Bernadette Loloju: The FGM survivor now leading fight against the vice
Bernadette Loloju recalls vividly that
evening when a retired nurse known to her family arrived at their homestead to
perform the then widely acceptable culture, Female Genital Mutilation (FGM).
Loloju explains that her father was a teacher
and he took her and her sisters to a boarding school to save them from early
marriage, which is common in their village of Rombo in Loitoktok, Kajiado
County.
“Our parents wanted to make sure we are not
affected by everything that was happening in the village. In our tradition, the
moment you give birth to a daughter she is booked from the day she born; she
has a husband and a mother in-law, ready to be taken,” explains Loloju.
The anti-FGM champion says even though she
was safe from child marriage, she wasn’t safe from the cut.
During the August school holiday of 1988, a few
months before she was to proceed to secondary school, her grandmother reached
out to a retired nurse who was then known by many as ‘Cucu’ to come and fulfill
the right of passage to Loloju.
Loloju faced the knife at the age of 13,
thanks to her grandmother’s and aunties who believed that a girl could not get
a suitor without undergoing the cut.
“Our grandmother made us believe that that
was the right thing for us, and when you are growing up you only know the
elders are right, she didn’t know anything about getting a degree,” she narrates.
According to Loloju the retired nurse came to
their home with all the necessary paraphernalia including a pair of scissors
and syringes which were slightly longer compared to what is being used
nowadays. She boiled the syringes using her mum’s sufuria.
“When she started boiling the syringes, I
developed cold feet but according to tradition you are not supposed to cry, you
have to be a courageous girl, we were lined up outside our mum’s mud hut for
other women to see us,” recalls Loloju.
The healing journey took a few weeks, she was
happy that she was a ‘full woman’, but she was fighting thoughts of whether to get
married or go back to school.
A determined Loloju secured a Form One slot
at Alliance Girls’ High School, which enabled her to set foot in the country’s
capital city for the first time; she was met with culture shock.

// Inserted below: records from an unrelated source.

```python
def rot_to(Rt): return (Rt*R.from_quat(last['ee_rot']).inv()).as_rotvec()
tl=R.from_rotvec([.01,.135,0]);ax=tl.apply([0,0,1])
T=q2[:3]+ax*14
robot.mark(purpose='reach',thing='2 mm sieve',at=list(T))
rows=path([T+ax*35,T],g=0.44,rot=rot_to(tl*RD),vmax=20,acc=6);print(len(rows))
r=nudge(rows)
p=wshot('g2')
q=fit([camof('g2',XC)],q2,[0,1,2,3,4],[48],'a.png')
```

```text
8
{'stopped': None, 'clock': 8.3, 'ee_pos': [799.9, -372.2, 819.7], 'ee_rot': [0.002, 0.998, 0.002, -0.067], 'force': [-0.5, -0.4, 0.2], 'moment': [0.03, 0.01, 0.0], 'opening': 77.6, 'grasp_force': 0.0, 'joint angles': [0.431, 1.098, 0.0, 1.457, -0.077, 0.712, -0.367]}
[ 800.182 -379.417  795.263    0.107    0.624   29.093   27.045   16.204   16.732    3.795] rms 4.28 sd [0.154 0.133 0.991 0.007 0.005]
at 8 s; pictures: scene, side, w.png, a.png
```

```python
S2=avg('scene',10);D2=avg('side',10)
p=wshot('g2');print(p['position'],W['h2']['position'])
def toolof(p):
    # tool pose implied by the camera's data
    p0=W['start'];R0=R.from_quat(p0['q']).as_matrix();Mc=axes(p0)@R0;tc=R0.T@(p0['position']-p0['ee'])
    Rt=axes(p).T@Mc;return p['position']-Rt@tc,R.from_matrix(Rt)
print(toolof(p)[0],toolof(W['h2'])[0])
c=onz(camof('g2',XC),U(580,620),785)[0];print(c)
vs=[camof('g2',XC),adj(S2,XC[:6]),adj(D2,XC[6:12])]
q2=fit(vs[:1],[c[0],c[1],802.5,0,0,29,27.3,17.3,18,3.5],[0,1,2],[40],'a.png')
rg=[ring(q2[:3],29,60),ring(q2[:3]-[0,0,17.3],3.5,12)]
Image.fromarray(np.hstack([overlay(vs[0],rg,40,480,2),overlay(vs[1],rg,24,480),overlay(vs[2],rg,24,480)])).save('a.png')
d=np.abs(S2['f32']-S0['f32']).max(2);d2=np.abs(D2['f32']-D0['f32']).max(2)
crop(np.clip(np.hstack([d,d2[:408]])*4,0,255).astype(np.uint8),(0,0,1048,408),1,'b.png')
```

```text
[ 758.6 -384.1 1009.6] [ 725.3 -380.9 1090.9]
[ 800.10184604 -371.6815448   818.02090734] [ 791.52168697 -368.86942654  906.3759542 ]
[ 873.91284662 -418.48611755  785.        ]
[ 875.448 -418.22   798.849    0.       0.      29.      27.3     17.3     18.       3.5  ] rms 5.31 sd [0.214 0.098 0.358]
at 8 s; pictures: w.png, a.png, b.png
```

Her four-year stay at Alliance changed her
view on FGM and she realized that it was actually a human rights violation,
hence swore to change her community by fighting the tradition.
“I found other girls and I wondered why they
weren’t talking about FGM, when I spoke about it, I looked like I was from an
unknown bush,” she says.
She now has a Master’s degree in Global
Community Development from Southern Adventist University, Tennessee, USA and a
degree in Community Development from Daystar University; through her efforts,
she has saved many girls from FGM and child marriage.
As a survivor of FGM, she feels that it is
possible for every girl in the world to be safe, so long as communities are
fully engaged in the process of bringing the cut to an end.
The Kenya Demographic Health Survey 2022
report showed a decline of FGM cases from 38 per cent in 1998 to 15 per cent,
and that 14 per cent of girls aged 0-14 and 17 per cent of women aged 15-49
were circumcised by a medical professional (doctor, nurse or midwife).
Now, as the Chair of the Anti-FGM board, Loloju
has a dream of living in a world free from the vice by 2030.